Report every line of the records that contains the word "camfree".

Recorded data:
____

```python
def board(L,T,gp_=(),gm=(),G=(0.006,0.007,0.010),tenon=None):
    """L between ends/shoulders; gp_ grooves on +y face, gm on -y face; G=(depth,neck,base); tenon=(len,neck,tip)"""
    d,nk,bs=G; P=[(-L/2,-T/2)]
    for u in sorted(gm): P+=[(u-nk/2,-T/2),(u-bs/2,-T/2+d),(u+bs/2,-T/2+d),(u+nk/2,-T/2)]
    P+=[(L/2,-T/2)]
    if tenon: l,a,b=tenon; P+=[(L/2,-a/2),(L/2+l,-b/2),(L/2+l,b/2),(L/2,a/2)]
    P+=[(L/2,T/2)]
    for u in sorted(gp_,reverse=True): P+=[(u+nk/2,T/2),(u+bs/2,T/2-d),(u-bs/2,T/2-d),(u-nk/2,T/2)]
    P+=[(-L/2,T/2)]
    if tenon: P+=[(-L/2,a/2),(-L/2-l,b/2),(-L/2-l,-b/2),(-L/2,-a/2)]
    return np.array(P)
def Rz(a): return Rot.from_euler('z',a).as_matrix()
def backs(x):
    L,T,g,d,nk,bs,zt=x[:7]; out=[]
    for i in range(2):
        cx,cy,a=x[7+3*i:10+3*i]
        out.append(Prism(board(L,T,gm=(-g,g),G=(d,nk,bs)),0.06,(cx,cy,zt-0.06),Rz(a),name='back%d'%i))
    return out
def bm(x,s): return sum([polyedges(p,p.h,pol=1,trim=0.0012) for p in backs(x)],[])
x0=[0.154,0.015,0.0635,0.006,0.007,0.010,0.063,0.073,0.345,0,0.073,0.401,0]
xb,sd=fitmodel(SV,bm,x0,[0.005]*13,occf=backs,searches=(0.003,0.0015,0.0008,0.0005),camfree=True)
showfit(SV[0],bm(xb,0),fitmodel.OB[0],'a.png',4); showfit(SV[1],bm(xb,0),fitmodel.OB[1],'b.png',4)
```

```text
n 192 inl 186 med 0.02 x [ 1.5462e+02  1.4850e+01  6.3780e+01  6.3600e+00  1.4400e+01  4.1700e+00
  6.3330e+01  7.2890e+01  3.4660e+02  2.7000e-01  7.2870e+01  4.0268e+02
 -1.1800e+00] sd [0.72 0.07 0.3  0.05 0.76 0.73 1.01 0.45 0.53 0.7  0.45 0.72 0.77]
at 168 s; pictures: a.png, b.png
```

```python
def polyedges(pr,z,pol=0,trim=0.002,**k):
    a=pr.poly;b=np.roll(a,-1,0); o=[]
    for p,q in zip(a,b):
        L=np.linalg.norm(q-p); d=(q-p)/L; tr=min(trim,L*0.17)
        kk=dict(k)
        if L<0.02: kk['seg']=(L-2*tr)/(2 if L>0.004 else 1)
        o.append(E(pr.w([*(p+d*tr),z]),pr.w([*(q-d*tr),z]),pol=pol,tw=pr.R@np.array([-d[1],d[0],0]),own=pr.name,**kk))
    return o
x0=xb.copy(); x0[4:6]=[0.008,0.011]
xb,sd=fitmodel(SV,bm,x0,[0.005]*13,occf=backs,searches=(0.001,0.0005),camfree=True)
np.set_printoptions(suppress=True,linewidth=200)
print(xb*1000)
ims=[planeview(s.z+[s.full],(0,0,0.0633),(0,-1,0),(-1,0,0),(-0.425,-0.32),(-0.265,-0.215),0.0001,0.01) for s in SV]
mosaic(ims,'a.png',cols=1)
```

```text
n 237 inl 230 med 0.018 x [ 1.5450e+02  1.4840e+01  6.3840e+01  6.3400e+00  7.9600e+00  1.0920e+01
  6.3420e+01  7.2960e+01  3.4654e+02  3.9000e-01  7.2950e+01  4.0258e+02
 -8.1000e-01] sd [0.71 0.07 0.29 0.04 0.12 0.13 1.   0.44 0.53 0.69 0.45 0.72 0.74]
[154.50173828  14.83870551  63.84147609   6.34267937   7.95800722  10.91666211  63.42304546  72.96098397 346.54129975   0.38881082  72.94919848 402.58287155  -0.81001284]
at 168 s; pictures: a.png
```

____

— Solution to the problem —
xb,sd=fitmodel(SV,bm,x0,[0.005]*13,occf=backs,searches=(0.003,0.0015,0.0008,0.0005),camfree=True)
xb,sd=fitmodel(SV,bm,x0,[0.005]*13,occf=backs,searches=(0.001,0.0005),camfree=True)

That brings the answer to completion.